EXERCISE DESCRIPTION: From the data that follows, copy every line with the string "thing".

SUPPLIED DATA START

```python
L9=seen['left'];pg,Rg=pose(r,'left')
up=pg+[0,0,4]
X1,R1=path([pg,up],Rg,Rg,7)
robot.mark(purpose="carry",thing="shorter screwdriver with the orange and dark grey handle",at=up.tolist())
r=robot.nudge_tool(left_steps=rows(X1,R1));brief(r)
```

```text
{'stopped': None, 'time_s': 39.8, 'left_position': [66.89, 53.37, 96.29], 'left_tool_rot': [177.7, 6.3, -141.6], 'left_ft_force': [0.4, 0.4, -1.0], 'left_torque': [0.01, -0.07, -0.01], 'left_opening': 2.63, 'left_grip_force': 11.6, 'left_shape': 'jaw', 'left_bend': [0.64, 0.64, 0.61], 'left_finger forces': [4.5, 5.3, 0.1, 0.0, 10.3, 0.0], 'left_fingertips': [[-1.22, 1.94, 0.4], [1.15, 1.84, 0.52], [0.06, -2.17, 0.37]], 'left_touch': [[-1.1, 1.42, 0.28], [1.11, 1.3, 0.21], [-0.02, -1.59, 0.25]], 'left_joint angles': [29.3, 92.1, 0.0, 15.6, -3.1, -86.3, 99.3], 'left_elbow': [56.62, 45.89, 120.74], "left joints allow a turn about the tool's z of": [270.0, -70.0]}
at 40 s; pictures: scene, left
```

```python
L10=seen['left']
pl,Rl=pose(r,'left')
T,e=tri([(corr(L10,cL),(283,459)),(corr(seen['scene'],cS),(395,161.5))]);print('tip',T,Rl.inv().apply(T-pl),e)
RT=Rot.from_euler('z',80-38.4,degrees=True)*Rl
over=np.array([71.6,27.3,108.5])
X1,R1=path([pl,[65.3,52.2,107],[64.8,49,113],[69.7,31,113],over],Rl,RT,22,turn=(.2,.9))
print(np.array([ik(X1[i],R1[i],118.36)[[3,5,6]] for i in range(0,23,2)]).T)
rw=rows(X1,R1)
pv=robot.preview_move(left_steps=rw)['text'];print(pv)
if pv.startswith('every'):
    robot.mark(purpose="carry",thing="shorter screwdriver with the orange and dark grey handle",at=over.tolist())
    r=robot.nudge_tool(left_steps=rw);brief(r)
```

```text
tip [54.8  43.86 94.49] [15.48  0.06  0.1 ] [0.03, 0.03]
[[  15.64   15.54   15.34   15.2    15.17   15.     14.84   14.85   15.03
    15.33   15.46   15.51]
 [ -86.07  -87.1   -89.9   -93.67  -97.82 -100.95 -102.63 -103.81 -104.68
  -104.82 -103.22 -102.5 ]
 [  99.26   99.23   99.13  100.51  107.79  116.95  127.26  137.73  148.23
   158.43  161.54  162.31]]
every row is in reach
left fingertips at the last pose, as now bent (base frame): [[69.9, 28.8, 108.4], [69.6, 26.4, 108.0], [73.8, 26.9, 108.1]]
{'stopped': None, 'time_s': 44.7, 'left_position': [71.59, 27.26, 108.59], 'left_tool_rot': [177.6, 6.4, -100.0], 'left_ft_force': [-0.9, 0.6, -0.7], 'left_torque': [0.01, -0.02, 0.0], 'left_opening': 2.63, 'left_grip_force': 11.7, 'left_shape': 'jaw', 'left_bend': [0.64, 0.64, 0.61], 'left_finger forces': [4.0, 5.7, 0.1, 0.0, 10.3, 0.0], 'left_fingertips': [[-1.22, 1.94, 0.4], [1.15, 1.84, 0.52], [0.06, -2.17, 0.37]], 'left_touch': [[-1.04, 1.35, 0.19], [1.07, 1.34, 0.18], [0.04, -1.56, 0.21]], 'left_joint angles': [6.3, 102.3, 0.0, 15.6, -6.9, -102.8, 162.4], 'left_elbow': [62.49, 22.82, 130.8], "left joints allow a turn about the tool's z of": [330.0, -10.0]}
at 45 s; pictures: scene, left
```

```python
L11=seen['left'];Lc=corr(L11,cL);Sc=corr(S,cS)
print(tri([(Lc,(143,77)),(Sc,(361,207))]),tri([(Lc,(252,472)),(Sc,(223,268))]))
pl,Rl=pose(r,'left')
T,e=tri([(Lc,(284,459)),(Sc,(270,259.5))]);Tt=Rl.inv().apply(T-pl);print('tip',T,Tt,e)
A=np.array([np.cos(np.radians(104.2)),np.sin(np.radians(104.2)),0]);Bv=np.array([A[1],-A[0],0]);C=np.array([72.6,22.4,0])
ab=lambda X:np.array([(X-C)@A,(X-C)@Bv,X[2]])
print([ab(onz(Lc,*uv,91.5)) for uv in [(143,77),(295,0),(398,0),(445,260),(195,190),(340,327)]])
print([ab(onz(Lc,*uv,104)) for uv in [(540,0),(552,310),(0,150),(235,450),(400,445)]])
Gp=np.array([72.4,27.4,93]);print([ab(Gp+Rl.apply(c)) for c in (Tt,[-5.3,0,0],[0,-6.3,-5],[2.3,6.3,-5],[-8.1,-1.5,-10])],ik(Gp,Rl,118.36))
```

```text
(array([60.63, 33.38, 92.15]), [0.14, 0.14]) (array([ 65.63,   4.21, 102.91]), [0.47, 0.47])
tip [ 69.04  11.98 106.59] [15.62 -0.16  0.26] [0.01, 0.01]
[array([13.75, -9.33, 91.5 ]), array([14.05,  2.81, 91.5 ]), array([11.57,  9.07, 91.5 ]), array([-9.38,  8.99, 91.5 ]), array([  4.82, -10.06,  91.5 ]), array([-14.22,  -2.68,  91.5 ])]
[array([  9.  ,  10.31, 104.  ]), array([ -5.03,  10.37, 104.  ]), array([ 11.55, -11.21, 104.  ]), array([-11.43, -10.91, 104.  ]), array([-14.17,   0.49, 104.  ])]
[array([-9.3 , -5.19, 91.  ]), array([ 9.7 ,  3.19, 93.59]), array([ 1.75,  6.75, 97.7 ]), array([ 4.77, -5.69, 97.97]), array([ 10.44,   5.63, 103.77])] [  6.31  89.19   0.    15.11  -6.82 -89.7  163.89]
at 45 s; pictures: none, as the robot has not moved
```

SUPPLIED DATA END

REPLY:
robot.mark(purpose="carry",thing="shorter screwdriver with the orange and dark grey handle",at=up.tolist())
    robot.mark(purpose="carry",thing="shorter screwdriver with the orange and dark grey handle",at=over.tolist())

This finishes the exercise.